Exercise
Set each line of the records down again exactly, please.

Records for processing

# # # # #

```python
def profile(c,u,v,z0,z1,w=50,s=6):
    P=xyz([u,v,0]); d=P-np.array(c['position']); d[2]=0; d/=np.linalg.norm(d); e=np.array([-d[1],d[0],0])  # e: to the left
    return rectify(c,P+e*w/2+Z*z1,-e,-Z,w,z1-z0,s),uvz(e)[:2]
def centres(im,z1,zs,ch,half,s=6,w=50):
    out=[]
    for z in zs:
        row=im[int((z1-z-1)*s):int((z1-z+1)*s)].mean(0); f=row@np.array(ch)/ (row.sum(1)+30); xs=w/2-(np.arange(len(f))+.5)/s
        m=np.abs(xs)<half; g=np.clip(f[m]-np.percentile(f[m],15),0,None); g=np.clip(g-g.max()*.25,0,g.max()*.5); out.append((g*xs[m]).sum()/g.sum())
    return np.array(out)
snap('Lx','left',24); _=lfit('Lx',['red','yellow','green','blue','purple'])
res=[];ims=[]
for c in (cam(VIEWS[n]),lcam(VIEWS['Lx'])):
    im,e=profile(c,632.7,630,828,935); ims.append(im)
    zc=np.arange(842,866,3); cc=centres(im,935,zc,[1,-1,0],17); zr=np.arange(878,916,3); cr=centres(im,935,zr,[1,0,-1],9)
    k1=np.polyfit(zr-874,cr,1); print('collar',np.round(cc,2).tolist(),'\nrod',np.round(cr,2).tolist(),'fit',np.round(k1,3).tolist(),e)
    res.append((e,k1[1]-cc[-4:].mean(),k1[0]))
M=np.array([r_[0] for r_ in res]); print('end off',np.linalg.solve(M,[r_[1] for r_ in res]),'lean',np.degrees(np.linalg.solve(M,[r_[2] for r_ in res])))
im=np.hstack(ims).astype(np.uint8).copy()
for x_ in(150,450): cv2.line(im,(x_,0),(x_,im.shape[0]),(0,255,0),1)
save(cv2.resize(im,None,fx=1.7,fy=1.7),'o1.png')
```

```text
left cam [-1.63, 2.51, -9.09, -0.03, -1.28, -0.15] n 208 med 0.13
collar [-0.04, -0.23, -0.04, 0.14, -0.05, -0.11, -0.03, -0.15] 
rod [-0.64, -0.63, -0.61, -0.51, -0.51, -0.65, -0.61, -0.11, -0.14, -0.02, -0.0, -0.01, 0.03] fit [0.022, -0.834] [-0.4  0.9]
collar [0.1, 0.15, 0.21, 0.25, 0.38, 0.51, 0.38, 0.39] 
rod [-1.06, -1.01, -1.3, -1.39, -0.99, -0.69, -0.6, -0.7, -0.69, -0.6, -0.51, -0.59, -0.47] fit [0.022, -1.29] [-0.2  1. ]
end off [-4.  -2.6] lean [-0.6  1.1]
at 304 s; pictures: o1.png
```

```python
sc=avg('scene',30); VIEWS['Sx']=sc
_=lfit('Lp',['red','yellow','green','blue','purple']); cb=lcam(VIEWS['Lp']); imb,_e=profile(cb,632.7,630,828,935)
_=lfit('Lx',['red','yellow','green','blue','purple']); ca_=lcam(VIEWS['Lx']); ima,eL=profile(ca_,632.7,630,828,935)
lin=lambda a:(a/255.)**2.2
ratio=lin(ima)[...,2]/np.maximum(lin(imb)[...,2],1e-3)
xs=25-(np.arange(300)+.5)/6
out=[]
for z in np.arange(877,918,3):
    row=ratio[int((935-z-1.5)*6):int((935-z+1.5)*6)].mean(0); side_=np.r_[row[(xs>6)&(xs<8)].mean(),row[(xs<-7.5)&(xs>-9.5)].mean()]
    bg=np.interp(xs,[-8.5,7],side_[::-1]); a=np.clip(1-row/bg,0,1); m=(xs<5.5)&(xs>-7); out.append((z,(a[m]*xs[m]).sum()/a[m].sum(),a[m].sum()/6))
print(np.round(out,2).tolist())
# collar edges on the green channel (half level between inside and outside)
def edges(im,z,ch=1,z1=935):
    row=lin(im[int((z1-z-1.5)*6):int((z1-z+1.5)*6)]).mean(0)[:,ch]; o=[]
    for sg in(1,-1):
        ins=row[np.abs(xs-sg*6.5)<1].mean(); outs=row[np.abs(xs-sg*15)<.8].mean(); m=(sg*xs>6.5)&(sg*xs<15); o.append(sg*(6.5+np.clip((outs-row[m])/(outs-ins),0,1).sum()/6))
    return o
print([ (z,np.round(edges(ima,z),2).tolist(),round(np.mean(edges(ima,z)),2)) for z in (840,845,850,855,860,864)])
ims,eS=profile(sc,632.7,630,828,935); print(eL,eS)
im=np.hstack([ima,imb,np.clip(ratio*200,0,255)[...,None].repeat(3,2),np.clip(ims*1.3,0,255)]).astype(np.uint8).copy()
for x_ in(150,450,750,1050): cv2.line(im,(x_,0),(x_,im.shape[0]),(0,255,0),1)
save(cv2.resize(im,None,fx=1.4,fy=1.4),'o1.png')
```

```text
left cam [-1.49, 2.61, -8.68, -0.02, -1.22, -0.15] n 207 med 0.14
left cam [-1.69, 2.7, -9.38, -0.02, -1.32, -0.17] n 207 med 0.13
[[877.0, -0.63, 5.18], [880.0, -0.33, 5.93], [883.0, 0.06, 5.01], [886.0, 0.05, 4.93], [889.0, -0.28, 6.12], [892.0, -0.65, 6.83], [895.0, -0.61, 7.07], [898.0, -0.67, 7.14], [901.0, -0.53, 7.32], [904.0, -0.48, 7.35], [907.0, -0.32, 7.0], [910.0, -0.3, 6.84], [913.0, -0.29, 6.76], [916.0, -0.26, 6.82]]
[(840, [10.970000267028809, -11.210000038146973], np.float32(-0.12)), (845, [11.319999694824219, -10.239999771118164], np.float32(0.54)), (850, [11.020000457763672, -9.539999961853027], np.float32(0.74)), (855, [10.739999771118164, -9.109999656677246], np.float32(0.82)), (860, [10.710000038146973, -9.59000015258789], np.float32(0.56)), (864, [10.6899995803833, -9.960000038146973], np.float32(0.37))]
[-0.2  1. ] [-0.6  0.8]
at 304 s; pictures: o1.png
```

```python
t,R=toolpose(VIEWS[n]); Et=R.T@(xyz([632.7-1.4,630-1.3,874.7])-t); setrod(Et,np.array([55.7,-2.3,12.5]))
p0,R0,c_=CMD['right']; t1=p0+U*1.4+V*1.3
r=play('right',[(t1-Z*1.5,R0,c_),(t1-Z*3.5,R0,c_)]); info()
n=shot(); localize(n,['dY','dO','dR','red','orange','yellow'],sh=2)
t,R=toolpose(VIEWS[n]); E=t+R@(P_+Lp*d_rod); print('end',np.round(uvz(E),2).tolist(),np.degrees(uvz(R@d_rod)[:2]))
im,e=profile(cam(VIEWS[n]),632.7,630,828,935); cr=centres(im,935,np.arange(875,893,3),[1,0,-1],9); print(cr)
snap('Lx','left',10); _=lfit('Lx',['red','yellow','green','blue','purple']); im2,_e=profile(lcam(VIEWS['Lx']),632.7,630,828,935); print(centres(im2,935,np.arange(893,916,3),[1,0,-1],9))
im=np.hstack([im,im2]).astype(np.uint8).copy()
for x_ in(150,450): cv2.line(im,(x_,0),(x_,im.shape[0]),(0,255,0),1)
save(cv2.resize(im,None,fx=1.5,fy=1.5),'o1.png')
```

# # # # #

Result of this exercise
```python
def profile(c,u,v,z0,z1,w=50,s=6):
    P=xyz([u,v,0]); d=P-np.array(c['position']); d[2]=0; d/=np.linalg.norm(d); e=np.array([-d[1],d[0],0])  # e: to the left
    return rectify(c,P+e*w/2+Z*z1,-e,-Z,w,z1-z0,s),uvz(e)[:2]
def centres(im,z1,zs,ch,half,s=6,w=50):
    out=[]
    for z in zs:
        row=im[int((z1-z-1)*s):int((z1-z+1)*s)].mean(0); f=row@np.array(ch)/ (row.sum(1)+30); xs=w/2-(np.arange(len(f))+.5)/s
        m=np.abs(xs)<half; g=np.clip(f[m]-np.percentile(f[m],15),0,None); g=np.clip(g-g.max()*.25,0,g.max()*.5); out.append((g*xs[m]).sum()/g.sum())
    return np.array(out)
snap('Lx','left',24); _=lfit('Lx',['red','yellow','green','blue','purple'])
res=[];ims=[]
for c in (cam(VIEWS[n]),lcam(VIEWS['Lx'])):
    im,e=profile(c,632.7,630,828,935); ims.append(im)
    zc=np.arange(842,866,3); cc=centres(im,935,zc,[1,-1,0],17); zr=np.arange(878,916,3); cr=centres(im,935,zr,[1,0,-1],9)
    k1=np.polyfit(zr-874,cr,1); print('collar',np.round(cc,2).tolist(),'\nrod',np.round(cr,2).tolist(),'fit',np.round(k1,3).tolist(),e)
    res.append((e,k1[1]-cc[-4:].mean(),k1[0]))
M=np.array([r_[0] for r_ in res]); print('end off',np.linalg.solve(M,[r_[1] for r_ in res]),'lean',np.degrees(np.linalg.solve(M,[r_[2] for r_ in res])))
im=np.hstack(ims).astype(np.uint8).copy()
for x_ in(150,450): cv2.line(im,(x_,0),(x_,im.shape[0]),(0,255,0),1)
save(cv2.resize(im,None,fx=1.7,fy=1.7),'o1.png')
```

```text
left cam [-1.63, 2.51, -9.09, -0.03, -1.28, -0.15] n 208 med 0.13
collar [-0.04, -0.23, -0.04, 0.14, -0.05, -0.11, -0.03, -0.15] 
rod [-0.64, -0.63, -0.61, -0.51, -0.51, -0.65, -0.61, -0.11, -0.14, -0.02, -0.0, -0.01, 0.03] fit [0.022, -0.834] [-0.4  0.9]
collar [0.1, 0.15, 0.21, 0.25, 0.38, 0.51, 0.38, 0.39] 
rod [-1.06, -1.01, -1.3, -1.39, -0.99, -0.69, -0.6, -0.7, -0.69, -0.6, -0.51, -0.59, -0.47] fit [0.022, -1.29] [-0.2  1. ]
end off [-4.  -2.6] lean [-0.6  1.1]
at 304 s; pictures: o1.png
```

```python
sc=avg('scene',30); VIEWS['Sx']=sc
_=lfit('Lp',['red','yellow','green','blue','purple']); cb=lcam(VIEWS['Lp']); imb,_e=profile(cb,632.7,630,828,935)
_=lfit('Lx',['red','yellow','green','blue','purple']); ca_=lcam(VIEWS['Lx']); ima,eL=profile(ca_,632.7,630,828,935)
lin=lambda a:(a/255.)**2.2
ratio=lin(ima)[...,2]/np.maximum(lin(imb)[...,2],1e-3)
xs=25-(np.arange(300)+.5)/6
out=[]
for z in np.arange(877,918,3):
    row=ratio[int((935-z-1.5)*6):int((935-z+1.5)*6)].mean(0); side_=np.r_[row[(xs>6)&(xs<8)].mean(),row[(xs<-7.5)&(xs>-9.5)].mean()]
    bg=np.interp(xs,[-8.5,7],side_[::-1]); a=np.clip(1-row/bg,0,1); m=(xs<5.5)&(xs>-7); out.append((z,(a[m]*xs[m]).sum()/a[m].sum(),a[m].sum()/6))
print(np.round(out,2).tolist())
# collar edges on the green channel (half level between inside and outside)
def edges(im,z,ch=1,z1=935):
    row=lin(im[int((z1-z-1.5)*6):int((z1-z+1.5)*6)]).mean(0)[:,ch]; o=[]
    for sg in(1,-1):
        ins=row[np.abs(xs-sg*6.5)<1].mean(); outs=row[np.abs(xs-sg*15)<.8].mean(); m=(sg*xs>6.5)&(sg*xs<15); o.append(sg*(6.5+np.clip((outs-row[m])/(outs-ins),0,1).sum()/6))
    return o
print([ (z,np.round(edges(ima,z),2).tolist(),round(np.mean(edges(ima,z)),2)) for z in (840,845,850,855,860,864)])
ims,eS=profile(sc,632.7,630,828,935); print(eL,eS)
im=np.hstack([ima,imb,np.clip(ratio*200,0,255)[...,None].repeat(3,2),np.clip(ims*1.3,0,255)]).astype(np.uint8).copy()
for x_ in(150,450,750,1050): cv2.line(im,(x_,0),(x_,im.shape[0]),(0,255,0),1)
save(cv2.resize(im,None,fx=1.4,fy=1.4),'o1.png')
```

```text
left cam [-1.49, 2.61, -8.68, -0.02, -1.22, -0.15] n 207 med 0.14
left cam [-1.69, 2.7, -9.38, -0.02, -1.32, -0.17] n 207 med 0.13
[[877.0, -0.63, 5.18], [880.0, -0.33, 5.93], [883.0, 0.06, 5.01], [886.0, 0.05, 4.93], [889.0, -0.28, 6.12], [892.0, -0.65, 6.83], [895.0, -0.61, 7.07], [898.0, -0.67, 7.14], [901.0, -0.53, 7.32], [904.0, -0.48, 7.35], [907.0, -0.32, 7.0], [910.0, -0.3, 6.84], [913.0, -0.29, 6.76], [916.0, -0.26, 6.82]]
[(840, [10.970000267028809, -11.210000038146973], np.float32(-0.12)), (845, [11.319999694824219, -10.239999771118164], np.float32(0.54)), (850, [11.020000457763672, -9.539999961853027], np.float32(0.74)), (855, [10.739999771118164, -9.109999656677246], np.float32(0.82)), (860, [10.710000038146973, -9.59000015258789], np.float32(0.56)), (864, [10.6899995803833, -9.960000038146973], np.float32(0.37))]
[-0.2  1. ] [-0.6  0.8]
at 304 s; pictures: o1.png
```

```python
t,R=toolpose(VIEWS[n]); Et=R.T@(xyz([632.7-1.4,630-1.3,874.7])-t); setrod(Et,np.array([55.7,-2.3,12.5]))
p0,R0,c_=CMD['right']; t1=p0+U*1.4+V*1.3
r=play('right',[(t1-Z*1.5,R0,c_),(t1-Z*3.5,R0,c_)]); info()
n=shot(); localize(n,['dY','dO','dR','red','orange','yellow'],sh=2)
t,R=toolpose(VIEWS[n]); E=t+R@(P_+Lp*d_rod); print('end',np.round(uvz(E),2).tolist(),np.degrees(uvz(R@d_rod)[:2]))
im,e=profile(cam(VIEWS[n]),632.7,630,828,935); cr=centres(im,935,np.arange(875,893,3),[1,0,-1],9); print(cr)
snap('Lx','left',10); _=lfit('Lx',['red','yellow','green','blue','purple']); im2,_e=profile(lcam(VIEWS['Lx']),632.7,630,828,935); print(centres(im2,935,np.arange(893,916,3),[1,0,-1],9))
im=np.hstack([im,im2]).astype(np.uint8).copy()
for x_ in(150,450): cv2.line(im,(x_,0),(x_,im.shape[0]),(0,255,0),1)
save(cv2.resize(im,None,fx=1.5,fy=1.5),'o1.png')
```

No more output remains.